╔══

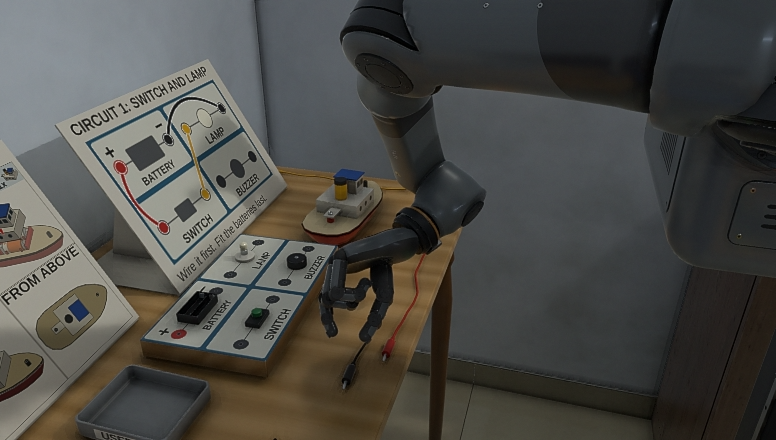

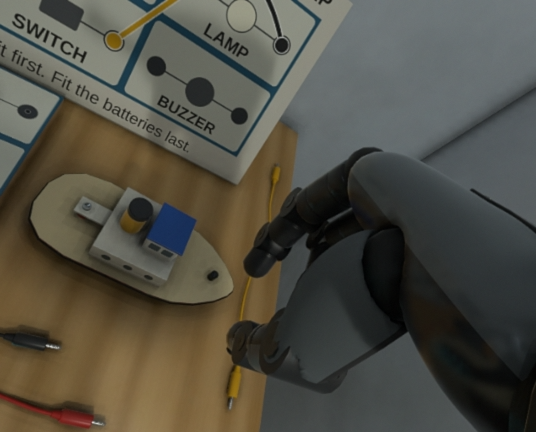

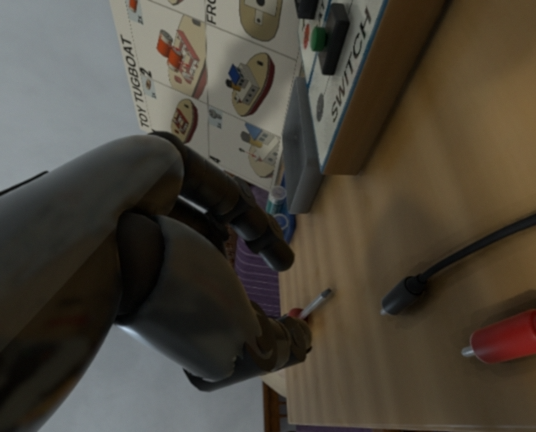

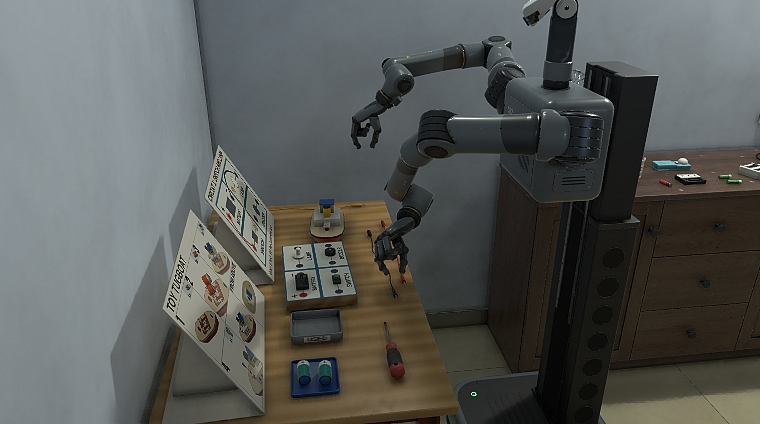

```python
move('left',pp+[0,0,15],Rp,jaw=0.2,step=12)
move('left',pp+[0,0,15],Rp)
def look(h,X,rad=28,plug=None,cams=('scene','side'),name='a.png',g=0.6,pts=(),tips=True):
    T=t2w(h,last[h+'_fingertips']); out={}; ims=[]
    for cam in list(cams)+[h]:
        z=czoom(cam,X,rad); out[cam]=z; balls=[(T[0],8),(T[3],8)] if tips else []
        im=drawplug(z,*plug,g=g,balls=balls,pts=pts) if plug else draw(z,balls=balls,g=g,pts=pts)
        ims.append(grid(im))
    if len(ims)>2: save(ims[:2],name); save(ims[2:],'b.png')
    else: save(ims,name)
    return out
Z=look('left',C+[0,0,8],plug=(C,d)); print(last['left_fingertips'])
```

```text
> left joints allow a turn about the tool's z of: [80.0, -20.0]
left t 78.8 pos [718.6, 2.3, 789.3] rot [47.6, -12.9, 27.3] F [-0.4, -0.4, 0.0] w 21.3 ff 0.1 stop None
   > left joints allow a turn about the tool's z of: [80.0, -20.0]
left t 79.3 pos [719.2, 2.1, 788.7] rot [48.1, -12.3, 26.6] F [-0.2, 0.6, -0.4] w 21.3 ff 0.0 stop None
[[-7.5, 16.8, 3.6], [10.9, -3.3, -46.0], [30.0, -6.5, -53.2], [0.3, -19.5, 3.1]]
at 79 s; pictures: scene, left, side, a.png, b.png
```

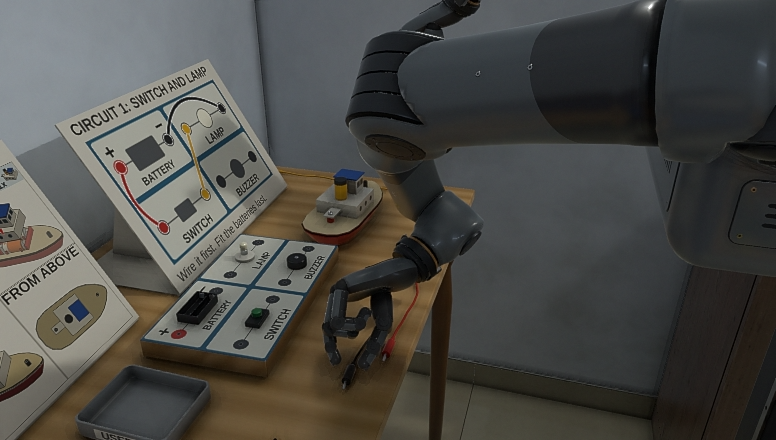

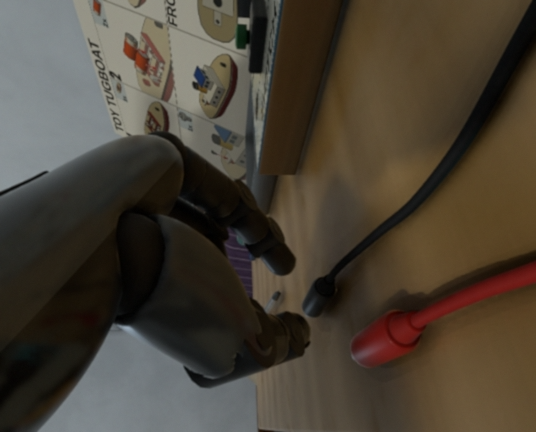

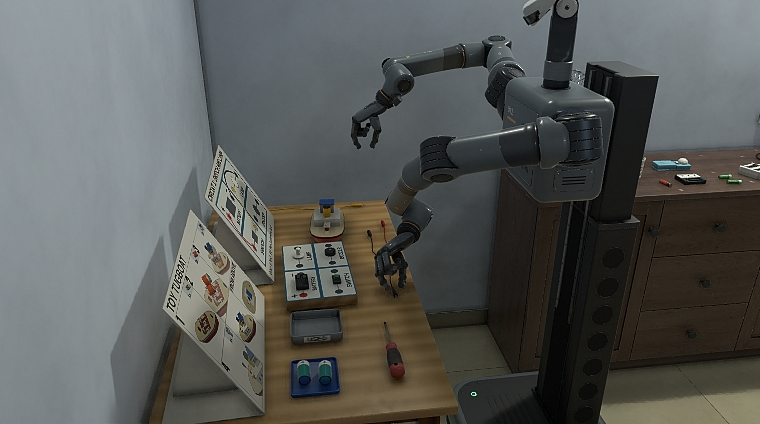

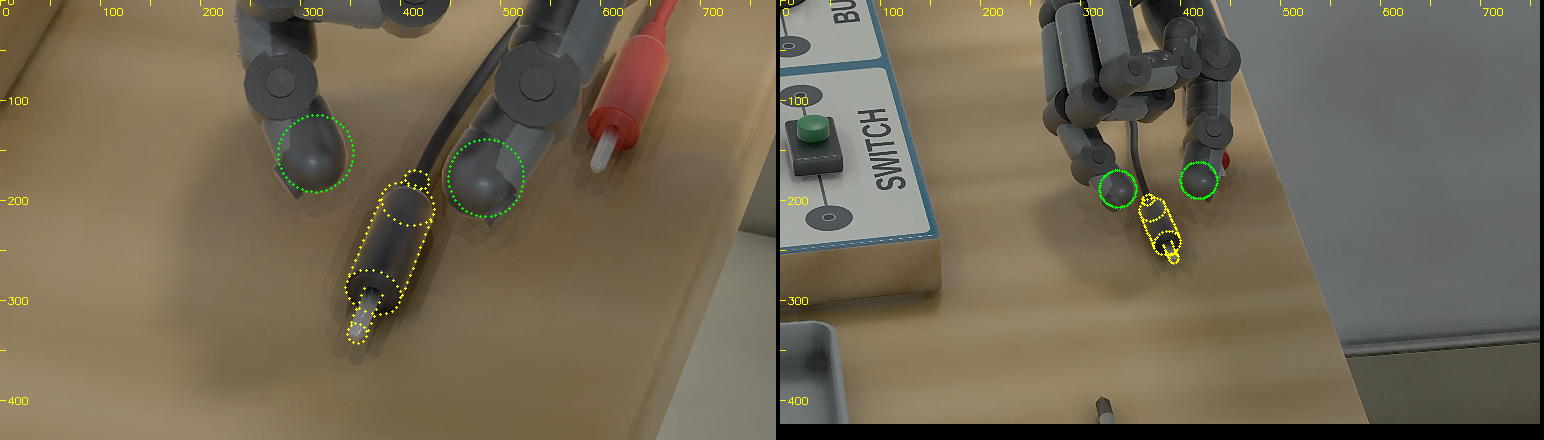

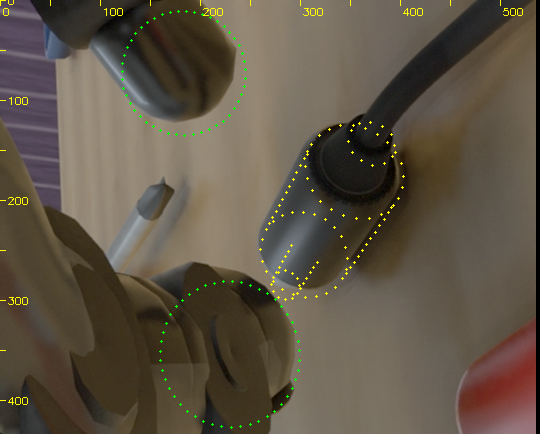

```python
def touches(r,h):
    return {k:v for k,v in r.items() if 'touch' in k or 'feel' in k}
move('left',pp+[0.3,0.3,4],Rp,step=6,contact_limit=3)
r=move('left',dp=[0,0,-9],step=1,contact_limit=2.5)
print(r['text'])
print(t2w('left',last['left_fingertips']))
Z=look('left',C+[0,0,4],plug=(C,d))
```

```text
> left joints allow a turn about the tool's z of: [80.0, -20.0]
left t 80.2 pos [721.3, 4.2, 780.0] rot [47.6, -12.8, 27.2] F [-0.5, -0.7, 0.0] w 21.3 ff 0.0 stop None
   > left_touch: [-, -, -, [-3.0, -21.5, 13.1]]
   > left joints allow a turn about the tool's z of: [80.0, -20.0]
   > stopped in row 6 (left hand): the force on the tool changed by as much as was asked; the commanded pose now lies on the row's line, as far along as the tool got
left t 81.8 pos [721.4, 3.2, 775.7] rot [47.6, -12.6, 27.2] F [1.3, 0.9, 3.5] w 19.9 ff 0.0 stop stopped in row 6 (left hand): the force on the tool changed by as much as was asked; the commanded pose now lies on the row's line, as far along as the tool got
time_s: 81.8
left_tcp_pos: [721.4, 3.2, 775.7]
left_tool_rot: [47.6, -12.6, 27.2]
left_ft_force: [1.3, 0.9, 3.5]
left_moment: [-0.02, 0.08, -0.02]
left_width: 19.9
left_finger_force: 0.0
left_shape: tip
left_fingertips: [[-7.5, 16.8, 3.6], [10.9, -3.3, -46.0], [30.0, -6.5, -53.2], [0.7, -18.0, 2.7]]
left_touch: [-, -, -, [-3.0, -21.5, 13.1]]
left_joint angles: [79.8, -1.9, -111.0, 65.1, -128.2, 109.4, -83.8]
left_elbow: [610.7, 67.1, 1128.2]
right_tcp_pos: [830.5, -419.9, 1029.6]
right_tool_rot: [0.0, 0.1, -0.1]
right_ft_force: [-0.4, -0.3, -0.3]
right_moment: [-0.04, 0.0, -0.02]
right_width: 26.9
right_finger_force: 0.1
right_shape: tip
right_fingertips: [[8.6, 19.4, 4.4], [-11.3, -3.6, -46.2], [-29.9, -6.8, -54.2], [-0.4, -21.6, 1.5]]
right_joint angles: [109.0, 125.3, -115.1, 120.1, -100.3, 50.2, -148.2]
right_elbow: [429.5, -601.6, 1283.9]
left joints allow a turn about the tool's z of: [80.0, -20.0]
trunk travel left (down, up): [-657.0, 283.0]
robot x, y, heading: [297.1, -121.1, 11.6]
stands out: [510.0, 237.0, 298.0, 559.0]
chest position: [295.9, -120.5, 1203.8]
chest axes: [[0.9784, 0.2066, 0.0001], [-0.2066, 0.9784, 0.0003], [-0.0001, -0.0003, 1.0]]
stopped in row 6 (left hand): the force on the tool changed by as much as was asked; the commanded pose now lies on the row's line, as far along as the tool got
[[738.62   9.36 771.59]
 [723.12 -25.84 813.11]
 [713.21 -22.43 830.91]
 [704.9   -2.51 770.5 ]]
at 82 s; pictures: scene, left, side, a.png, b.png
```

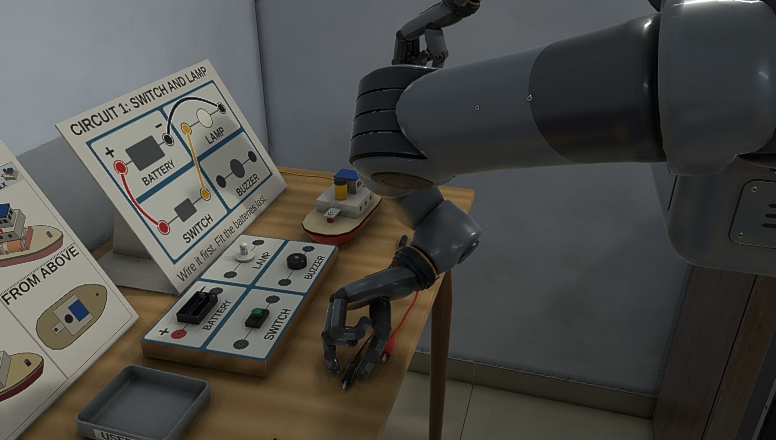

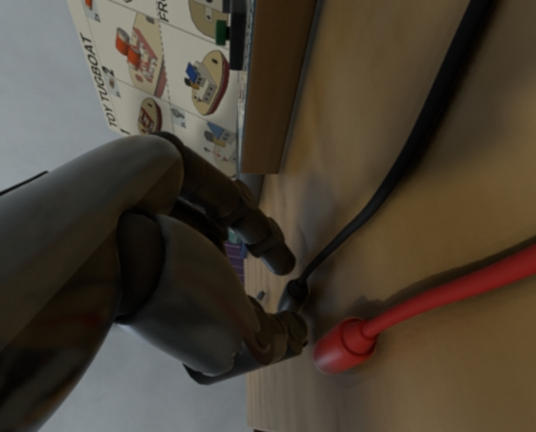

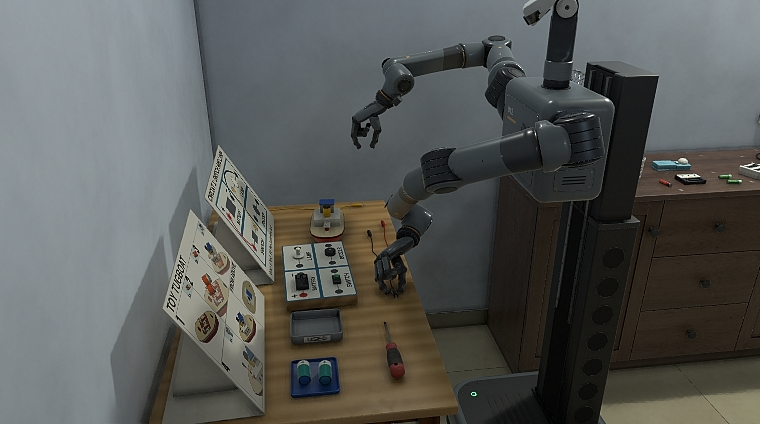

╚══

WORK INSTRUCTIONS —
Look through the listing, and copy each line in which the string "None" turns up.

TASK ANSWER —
def look(h,X,rad=28,plug=None,cams=('scene','side'),name='a.png',g=0.6,pts=(),tips=True):
left t 78.8 pos [718.6, 2.3, 789.3] rot [47.6, -12.9, 27.3] F [-0.4, -0.4, 0.0] w 21.3 ff 0.1 stop None
left t 79.3 pos [719.2, 2.1, 788.7] rot [48.1, -12.3, 26.6] F [-0.2, 0.6, -0.4] w 21.3 ff 0.0 stop None
left t 80.2 pos [721.3, 4.2, 780.0] rot [47.6, -12.8, 27.2] F [-0.5, -0.7, 0.0] w 21.3 ff 0.0 stop None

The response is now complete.